La festa dell'Epifania in Romania rappresenta la venuta dei Re Magi ed è un giorno festivo. Ancora oggi in alcuni paesi i bambini vanno lungo le strade e bussano alle porte per chiedere se possono entrare per raccontare delle storie. Di solito come compenso ricevono qualche spicciolo. Anche i preti vanno di casa in casa per benedire le case. Anche i bambini ungheresi, in questo particolare giorno, si vestono da Re Magi e poi vanno di casa in casa portandosi dietro un presepe e in cambio ricevono qualche soldo.

La chiesa ortodossa in Russia celebra il Natale il 6 gennaio. Secondo le antiche leggende russe i regali vengono portati nel giorno dell'Epifania da Padre Gelo accompagnato da Babuschka, una simpatica vecchietta.

Il termine Epifania, storpiato in Befana, ha assunto un significato diverso, andando a designare la figura di una donna particolare, simpatica, solare e ben vista, portatrice di doni. Perciò a tutte le signore e signorine che si sentono un po' “befane” un augurio, per telefono, cartolina o SMS, sarò sicuramente gradito.  per finire, ecco dei suggerimenti simpatici: Un' improvvisa ondata di gelo sta uccidendo generazioni di befane... copriti bene e non farmi stare in pensiero!, "Ieri notte il cielo era stupendo e pieno di stelle... Poi guardando meglio ho visto anche te!!!", "Ma, mi spieghi dove andavi su quella scopa?", "Ho chiesto a Dio l'acqua e mi ha dato il mare, gli ho chiesto la luce e mi ha dato il sole, gli ho chiesto di conoscere la Befana e mi ha dato il tuo nome...", "Attenzione! Avviso urgente per tutte le Befane! Verificare di essere pronte per la partenza: scopa revisionata, sciallino sulle spalle, sacco ben riempito: 1, 2, 3 pronte partenza... via! Auguri collega!".

A cura di Viviana Car

L'Epifania tute le feste la scova via
Ma quel mato de Carneval, tute indrio le fa tornar

La tradizione dell'Epifania o dei Tre re è molto sentita anche in Istria, come riporta Giuseppe Radole in Folclore istriano (MGS Press, Trieste 1997).
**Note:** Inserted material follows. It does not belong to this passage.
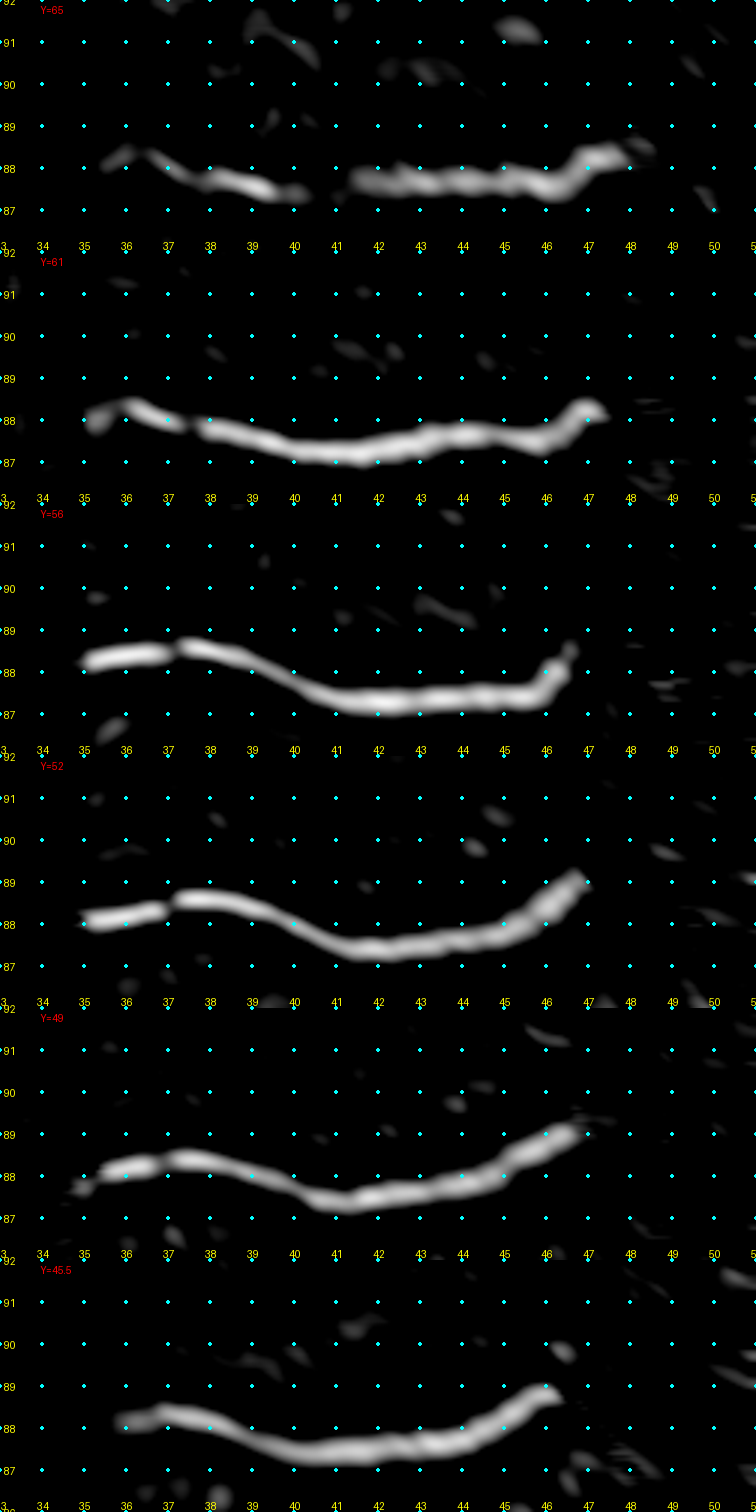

Varie sono le usanze tramandate alle giovani generazioni che vengono ancora curate e fanno parte del ricco folclore istriano.

La vigilia dell'Epifania era attesa per la solenne benedizione dell'acqua in una quantità da non credere: se ne riempiva, infatti, una grossa tinozza. La mattina dell'Epifania, il capofamiglia con l'acqua benedetta aspergeva la casa, le stalle ed i campi. Il tutto doveva compiersi prima dello spuntar del sole. A Barbana il contadino si inginocchiava e recitava la seguente formula: De sta santa tera 'sai lontan/Dio tegni ogni malan: Nel nome del Padre, del Figlio e dello Spirito Santo. Amen. tracciava il segno della croce ed aspergeva. A Montona, l'acqua benedetta veniva portata nelle case più abbienti dai chierichetti che, per il servizio svolto, ricevevano una mancia.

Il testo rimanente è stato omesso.